After arriving at Cape Coast Castle on the Gold Coast of West Africa, Wolseley grapples with his thoughts on slavery:
The morning after my arrival I walked about “my capital,” desirous of liking it and its people; but although it has been some centuries in the hands of Europeans I found the town negro an objectionable animal. His vanity, pretensions, his vulgar swagger, made one feel how much more useful he would be if we had never emancipated him. The term “slave” jars upon our ears, and yet the more one sees of the negro at Cape Coast, the more one realized that he was intended to be the white man’s servant. Amongst other places I visited the old castle, built originally by the Portuguese, which still has the armorial bearings of that nation over its gate. There I saw the horrible dens in which the slaves, purchased from the interior, and chiefly from the Ashantees, used formerly to be immured until some slaver arrived to take them to be sold like cattle in the colonies.
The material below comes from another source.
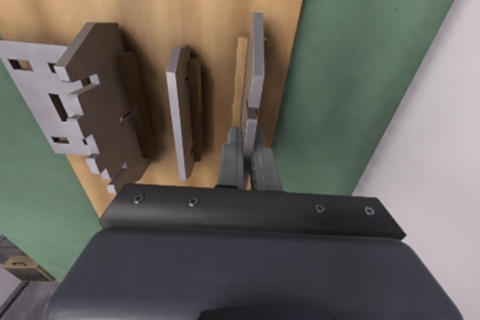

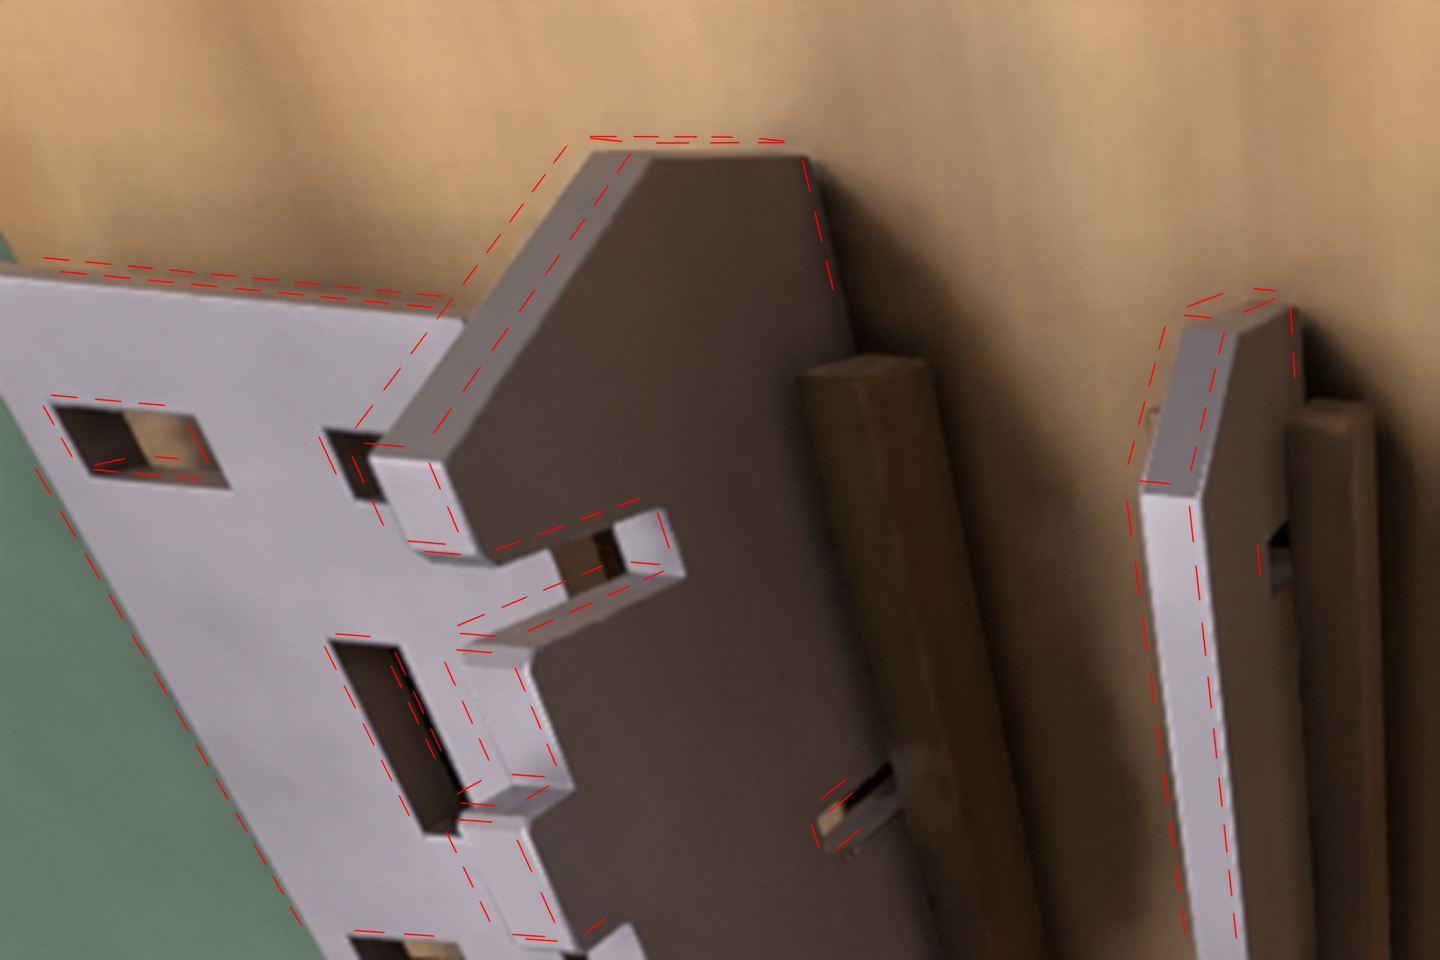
Those dungeons made me realize with what truth John Wesley had denounced the slave trade as “that execrable sum of all villainies.” Let the man who would question that truth visit the old slave pens of Cape Coast Castle.
However, Wolseley continues to vacillate on the treatment of Africans in describing his Commissariat Officer:
I had selected him for this work because he thoroughly understood the negro character, and had long experience in dealing with black races both in the West Indies and upon this very coast. Thousands of these Cape Coast negroes knew him personally, and all knew him by reputation to be a just man, but one who would not submit to their nonsense: whilst they feared him they were fond of him. He was a man amongst many, and to me he was worth any thousand other men I could have found. He made light of the climate and was an indefatigable worker. A first-rate Commissariat Officer, he could get more out of the negro than any man I ever met: he was indeed a man after my own heart.